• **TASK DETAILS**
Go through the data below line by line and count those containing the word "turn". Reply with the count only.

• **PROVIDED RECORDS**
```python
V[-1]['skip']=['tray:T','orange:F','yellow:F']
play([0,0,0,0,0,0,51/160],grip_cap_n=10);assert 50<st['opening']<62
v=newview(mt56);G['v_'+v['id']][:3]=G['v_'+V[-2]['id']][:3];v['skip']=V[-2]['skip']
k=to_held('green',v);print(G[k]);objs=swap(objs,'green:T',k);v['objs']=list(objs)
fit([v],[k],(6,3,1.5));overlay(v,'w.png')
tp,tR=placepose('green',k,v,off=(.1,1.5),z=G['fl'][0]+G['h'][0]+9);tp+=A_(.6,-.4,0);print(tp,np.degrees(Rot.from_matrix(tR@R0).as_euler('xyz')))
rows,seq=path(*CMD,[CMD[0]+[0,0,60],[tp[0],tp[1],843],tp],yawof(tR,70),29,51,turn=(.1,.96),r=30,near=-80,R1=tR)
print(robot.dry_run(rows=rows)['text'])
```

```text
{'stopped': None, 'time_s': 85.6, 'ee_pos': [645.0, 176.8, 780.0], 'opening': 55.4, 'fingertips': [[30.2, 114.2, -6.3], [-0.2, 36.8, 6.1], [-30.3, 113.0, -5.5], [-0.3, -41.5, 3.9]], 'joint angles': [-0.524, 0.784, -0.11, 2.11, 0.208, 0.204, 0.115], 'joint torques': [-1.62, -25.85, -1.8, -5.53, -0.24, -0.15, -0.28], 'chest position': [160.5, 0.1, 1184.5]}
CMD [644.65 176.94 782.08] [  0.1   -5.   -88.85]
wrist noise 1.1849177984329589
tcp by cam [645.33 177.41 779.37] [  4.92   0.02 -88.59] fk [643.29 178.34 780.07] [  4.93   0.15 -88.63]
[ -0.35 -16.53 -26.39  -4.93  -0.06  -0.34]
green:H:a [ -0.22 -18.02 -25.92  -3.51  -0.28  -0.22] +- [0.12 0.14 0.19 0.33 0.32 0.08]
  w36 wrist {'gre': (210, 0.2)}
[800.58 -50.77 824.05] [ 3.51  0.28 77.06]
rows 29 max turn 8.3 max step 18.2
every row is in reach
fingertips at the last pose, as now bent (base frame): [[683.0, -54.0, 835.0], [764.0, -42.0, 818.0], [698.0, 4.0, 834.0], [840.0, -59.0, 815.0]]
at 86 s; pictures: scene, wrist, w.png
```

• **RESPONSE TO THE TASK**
2